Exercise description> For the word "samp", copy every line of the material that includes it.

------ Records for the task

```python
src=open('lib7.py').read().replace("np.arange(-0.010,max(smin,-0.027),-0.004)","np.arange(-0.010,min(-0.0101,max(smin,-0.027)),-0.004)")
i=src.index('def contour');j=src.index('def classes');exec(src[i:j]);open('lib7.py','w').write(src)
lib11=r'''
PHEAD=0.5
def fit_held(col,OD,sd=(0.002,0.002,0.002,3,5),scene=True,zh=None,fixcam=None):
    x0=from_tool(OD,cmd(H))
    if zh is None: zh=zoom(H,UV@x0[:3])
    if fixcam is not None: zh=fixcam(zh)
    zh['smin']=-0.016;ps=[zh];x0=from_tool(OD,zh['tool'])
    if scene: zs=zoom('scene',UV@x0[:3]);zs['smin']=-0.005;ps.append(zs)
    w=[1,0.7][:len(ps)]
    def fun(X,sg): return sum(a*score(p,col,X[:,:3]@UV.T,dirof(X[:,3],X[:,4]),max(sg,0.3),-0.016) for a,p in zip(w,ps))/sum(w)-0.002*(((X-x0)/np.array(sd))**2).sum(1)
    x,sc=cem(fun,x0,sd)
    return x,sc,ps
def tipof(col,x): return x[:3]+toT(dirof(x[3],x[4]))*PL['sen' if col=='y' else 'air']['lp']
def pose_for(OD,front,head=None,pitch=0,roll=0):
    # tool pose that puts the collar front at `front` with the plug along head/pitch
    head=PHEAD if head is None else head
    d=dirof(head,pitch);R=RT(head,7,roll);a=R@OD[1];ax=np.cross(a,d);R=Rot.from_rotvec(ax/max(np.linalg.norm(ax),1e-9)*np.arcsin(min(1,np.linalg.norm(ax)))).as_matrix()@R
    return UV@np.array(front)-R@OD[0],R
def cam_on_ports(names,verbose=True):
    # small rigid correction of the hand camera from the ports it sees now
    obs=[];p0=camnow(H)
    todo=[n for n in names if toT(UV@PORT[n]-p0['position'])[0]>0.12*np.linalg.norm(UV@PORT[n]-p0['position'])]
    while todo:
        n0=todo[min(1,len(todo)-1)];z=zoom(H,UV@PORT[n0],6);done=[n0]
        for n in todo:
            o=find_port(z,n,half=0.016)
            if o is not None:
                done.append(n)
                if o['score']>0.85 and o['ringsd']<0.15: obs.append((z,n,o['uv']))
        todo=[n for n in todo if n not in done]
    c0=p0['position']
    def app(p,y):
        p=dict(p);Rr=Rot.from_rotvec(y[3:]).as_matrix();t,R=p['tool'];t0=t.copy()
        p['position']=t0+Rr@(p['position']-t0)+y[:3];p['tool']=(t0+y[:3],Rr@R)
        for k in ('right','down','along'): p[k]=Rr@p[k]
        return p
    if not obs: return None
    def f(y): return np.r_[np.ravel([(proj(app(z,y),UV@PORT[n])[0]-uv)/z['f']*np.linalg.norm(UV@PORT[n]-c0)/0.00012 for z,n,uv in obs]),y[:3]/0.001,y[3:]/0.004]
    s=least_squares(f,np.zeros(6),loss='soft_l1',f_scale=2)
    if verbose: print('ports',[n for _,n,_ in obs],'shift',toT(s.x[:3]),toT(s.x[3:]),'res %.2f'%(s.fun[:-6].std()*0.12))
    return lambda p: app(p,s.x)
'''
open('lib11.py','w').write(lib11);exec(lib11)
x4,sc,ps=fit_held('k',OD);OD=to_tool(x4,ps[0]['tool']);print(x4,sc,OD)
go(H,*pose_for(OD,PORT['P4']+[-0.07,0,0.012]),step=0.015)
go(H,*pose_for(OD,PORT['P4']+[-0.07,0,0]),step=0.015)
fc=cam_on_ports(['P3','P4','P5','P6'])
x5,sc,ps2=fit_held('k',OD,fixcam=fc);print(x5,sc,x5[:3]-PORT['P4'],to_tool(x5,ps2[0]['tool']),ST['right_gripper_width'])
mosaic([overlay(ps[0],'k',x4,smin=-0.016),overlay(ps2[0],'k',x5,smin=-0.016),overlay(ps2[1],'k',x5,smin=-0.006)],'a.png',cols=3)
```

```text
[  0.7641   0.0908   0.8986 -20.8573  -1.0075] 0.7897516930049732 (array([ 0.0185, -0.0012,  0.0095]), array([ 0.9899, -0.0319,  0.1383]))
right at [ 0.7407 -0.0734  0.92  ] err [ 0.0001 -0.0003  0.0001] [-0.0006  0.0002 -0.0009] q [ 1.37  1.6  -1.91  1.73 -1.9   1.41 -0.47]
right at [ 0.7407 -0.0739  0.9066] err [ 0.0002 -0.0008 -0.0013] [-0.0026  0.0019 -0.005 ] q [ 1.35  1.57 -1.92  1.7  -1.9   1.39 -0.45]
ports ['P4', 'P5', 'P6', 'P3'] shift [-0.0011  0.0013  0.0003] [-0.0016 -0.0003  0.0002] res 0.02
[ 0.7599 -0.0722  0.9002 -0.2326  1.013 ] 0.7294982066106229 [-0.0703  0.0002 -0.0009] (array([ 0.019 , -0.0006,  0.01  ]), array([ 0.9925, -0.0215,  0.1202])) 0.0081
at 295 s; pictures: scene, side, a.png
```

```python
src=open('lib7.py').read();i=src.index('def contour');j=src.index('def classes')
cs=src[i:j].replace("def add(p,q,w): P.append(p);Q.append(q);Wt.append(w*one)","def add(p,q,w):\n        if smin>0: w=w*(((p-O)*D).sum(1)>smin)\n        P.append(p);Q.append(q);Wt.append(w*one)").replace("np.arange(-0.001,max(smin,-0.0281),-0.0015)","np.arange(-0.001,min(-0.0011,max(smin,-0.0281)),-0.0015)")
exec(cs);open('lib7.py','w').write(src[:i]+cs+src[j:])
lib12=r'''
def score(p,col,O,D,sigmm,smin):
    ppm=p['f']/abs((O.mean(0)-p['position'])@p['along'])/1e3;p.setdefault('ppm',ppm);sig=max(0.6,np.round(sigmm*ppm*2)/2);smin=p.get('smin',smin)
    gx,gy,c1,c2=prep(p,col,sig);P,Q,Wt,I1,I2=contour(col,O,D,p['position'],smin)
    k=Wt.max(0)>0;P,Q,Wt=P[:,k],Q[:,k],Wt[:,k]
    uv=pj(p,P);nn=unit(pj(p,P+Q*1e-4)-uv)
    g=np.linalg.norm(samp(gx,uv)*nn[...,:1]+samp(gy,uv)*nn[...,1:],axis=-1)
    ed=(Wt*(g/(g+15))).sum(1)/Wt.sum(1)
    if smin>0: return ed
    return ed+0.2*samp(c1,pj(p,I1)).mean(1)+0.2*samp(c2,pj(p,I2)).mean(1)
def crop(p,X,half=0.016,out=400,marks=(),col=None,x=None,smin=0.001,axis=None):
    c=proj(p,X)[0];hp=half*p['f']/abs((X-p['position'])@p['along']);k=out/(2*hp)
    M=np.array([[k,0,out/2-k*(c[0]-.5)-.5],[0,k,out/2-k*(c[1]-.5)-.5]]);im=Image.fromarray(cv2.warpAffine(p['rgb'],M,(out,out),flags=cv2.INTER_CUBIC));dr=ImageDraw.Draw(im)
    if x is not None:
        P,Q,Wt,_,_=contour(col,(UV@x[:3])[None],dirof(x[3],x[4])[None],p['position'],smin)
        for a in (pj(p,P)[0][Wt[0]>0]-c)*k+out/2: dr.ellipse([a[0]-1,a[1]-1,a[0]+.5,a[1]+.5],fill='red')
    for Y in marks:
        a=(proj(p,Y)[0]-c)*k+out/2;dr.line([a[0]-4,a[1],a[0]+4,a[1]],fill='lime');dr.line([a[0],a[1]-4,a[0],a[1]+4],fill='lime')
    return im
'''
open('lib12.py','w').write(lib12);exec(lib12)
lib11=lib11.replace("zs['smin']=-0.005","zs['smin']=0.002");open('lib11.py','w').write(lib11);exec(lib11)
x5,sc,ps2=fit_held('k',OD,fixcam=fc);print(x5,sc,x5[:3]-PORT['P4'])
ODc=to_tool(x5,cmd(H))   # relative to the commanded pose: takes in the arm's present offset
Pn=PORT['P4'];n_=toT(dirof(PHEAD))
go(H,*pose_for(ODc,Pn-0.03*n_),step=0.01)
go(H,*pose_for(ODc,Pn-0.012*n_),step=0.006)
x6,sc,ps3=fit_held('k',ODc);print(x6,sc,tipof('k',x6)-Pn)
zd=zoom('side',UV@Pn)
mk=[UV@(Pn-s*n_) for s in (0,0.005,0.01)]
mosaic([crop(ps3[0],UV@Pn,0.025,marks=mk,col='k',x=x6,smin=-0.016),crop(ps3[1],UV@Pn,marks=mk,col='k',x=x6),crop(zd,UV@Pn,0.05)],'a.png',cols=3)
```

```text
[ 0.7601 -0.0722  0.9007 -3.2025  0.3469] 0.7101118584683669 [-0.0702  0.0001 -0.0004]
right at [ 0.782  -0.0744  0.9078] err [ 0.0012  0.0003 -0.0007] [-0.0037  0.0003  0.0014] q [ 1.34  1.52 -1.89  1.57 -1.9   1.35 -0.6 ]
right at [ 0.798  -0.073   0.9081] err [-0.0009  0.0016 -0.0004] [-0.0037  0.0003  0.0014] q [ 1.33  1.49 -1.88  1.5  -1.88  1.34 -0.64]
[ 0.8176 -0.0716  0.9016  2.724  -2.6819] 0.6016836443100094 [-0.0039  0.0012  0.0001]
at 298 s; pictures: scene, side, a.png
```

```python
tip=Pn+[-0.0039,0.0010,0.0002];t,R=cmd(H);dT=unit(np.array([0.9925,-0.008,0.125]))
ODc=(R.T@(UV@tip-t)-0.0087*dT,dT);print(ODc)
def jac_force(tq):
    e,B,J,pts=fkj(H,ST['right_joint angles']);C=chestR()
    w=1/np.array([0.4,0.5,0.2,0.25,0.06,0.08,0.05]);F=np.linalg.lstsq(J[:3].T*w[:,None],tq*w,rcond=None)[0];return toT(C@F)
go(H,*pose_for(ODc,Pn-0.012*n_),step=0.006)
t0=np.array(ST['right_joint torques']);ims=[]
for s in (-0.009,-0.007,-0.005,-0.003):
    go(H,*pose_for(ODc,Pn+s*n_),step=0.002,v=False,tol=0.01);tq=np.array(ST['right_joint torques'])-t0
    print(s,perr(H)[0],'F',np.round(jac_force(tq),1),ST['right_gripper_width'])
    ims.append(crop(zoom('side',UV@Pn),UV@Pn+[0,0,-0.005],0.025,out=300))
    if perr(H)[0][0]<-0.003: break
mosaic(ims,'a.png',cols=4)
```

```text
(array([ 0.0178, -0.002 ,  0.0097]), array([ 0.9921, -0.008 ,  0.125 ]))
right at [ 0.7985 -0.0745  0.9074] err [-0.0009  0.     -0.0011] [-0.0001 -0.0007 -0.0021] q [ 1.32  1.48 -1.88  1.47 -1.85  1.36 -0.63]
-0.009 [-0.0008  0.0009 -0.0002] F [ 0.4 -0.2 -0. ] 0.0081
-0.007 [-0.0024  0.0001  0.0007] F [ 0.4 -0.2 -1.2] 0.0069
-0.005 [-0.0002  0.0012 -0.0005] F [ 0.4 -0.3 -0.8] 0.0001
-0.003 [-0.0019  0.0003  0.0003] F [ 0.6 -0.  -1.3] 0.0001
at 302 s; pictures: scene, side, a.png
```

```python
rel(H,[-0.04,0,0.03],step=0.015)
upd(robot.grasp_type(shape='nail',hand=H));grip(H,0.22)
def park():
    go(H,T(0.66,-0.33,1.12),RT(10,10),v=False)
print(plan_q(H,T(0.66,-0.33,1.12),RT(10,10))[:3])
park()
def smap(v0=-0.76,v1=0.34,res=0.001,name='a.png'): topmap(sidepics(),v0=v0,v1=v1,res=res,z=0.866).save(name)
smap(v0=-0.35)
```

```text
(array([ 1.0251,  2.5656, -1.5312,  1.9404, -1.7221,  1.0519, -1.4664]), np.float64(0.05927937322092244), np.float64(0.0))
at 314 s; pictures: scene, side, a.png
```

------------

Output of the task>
    g=np.linalg.norm(samp(gx,uv)*nn[...,:1]+samp(gy,uv)*nn[...,1:],axis=-1)
    return ed+0.2*samp(c1,pj(p,I1)).mean(1)+0.2*samp(c2,pj(p,I2)).mean(1)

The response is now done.